Microbe apocalypse was bigger than the dinosaur die-off

Around 2 billion years ago, there was a mass die-off of microbes. Researchers say it rivals the loss of life from the dinosaurs' extinction.

Danielle Torrent Tucker-Stanford • futurity
Aug. 29, 2019 5 minSource

A sign that reads "Danger" and shows a skull and cross bones hangs on a green wall

Clues from Canadian rocks formed billions of years ago reveal a previously unknown loss of life even greater than the mass extinction of the dinosaurs 65 million years ago, according to new research.

Rather than prowling animals, this die-off involved microorganisms that shaped the Earth’s atmosphere and ultimately paved the way for those larger animals to thrive.

“This shows that even when biology on Earth is comprised entirely of microbes, you can still have what could be considered an enormous die-off event that otherwise is not recorded in the fossil record,” says Malcolm Hodgskiss, a PhD student in the geological sciences department at Stanford University and co-lead author of the study in the Proceedings of the National Academy of Sciences.

Hidden in minerals

Because this time period preceded complex life, researchers cannot simply dig up fossils to learn what was living 2 billion years ago. Even clues left behind in mud and rocks can be difficult to uncover and analyze.
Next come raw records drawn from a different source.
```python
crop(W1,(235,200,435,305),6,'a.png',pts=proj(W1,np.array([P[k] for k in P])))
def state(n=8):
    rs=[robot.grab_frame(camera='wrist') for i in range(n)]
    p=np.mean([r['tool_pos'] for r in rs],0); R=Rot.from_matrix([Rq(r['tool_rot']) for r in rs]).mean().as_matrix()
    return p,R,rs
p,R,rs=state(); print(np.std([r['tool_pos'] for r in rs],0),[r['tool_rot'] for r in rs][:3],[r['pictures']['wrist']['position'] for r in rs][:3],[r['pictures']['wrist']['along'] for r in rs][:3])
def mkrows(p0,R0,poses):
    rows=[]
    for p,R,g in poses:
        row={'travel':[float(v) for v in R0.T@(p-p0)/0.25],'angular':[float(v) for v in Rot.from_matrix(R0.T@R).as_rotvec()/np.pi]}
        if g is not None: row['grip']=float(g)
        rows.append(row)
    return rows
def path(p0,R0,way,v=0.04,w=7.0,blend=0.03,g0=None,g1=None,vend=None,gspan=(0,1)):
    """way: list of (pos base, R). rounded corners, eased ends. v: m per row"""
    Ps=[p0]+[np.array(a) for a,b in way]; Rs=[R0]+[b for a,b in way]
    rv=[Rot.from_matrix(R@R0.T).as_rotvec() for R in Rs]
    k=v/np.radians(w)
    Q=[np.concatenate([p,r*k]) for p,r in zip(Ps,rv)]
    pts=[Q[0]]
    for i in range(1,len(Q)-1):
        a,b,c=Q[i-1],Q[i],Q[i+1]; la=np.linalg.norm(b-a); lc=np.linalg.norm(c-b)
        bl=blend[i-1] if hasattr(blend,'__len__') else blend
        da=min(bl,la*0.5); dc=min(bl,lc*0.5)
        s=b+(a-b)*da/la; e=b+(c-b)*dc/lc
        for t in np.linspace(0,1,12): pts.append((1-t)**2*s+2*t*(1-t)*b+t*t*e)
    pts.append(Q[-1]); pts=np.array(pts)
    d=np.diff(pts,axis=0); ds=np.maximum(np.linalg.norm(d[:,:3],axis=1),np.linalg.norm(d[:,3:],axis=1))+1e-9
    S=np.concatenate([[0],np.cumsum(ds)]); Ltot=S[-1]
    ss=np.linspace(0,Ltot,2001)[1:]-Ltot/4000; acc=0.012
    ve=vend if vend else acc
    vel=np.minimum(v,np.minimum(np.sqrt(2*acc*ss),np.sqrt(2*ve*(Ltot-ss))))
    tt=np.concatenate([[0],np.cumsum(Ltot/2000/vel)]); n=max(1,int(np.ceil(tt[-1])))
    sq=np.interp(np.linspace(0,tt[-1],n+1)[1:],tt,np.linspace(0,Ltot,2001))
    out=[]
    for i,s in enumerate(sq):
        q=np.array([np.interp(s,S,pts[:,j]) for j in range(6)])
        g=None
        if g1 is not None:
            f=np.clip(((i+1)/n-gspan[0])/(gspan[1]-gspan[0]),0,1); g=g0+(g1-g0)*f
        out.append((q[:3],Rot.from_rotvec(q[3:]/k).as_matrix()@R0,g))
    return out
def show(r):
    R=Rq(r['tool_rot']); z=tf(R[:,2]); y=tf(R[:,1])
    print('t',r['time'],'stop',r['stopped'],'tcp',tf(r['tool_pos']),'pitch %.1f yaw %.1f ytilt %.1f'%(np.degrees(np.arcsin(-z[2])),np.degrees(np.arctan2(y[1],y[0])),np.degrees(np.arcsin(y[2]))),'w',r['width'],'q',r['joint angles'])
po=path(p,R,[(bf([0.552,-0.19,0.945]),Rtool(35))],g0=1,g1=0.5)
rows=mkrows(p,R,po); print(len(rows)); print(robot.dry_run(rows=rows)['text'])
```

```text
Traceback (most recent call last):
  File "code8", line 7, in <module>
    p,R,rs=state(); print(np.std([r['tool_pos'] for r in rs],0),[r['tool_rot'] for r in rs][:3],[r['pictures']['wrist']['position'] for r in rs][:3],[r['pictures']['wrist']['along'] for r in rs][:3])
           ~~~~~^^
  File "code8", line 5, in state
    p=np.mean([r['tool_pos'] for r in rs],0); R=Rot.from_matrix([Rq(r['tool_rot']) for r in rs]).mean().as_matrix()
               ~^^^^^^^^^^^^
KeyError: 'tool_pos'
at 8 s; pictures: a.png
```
Instead, the group turned to barite, a mineral collected from the Belcher Islands in Hudson Bay, Canada that encapsulates a record of oxygen in the atmosphere. Those samples revealed that Earth experienced huge changes to its biosphere—the part of the planet occupied by living organisms—ending with an enormous drop in life approximately 2.05 billion years ago that may also be linked to declining oxygen levels.

A huge expanse of rock shows different colored streaks, with water sitting just over a rocky ridge
This photograph shows rocks from the Belcher Islands in Hudson Bay, Canada, from which researchers collected barite samples dating 2.02 to 1.87 billion years old. (Credit: Malcolm Hodgskiss)

“The fact that this geochemical signature was preserved was very surprising,” Hodgskiss says. “What was especially unusual about these barites is that they clearly had a complex history.”

Looking at the Earth’s productivity through ancient history provides a glimpse into how life is likely to behave over its entire existence—in addition to informing observations of atmospheres on planets outside our solar system.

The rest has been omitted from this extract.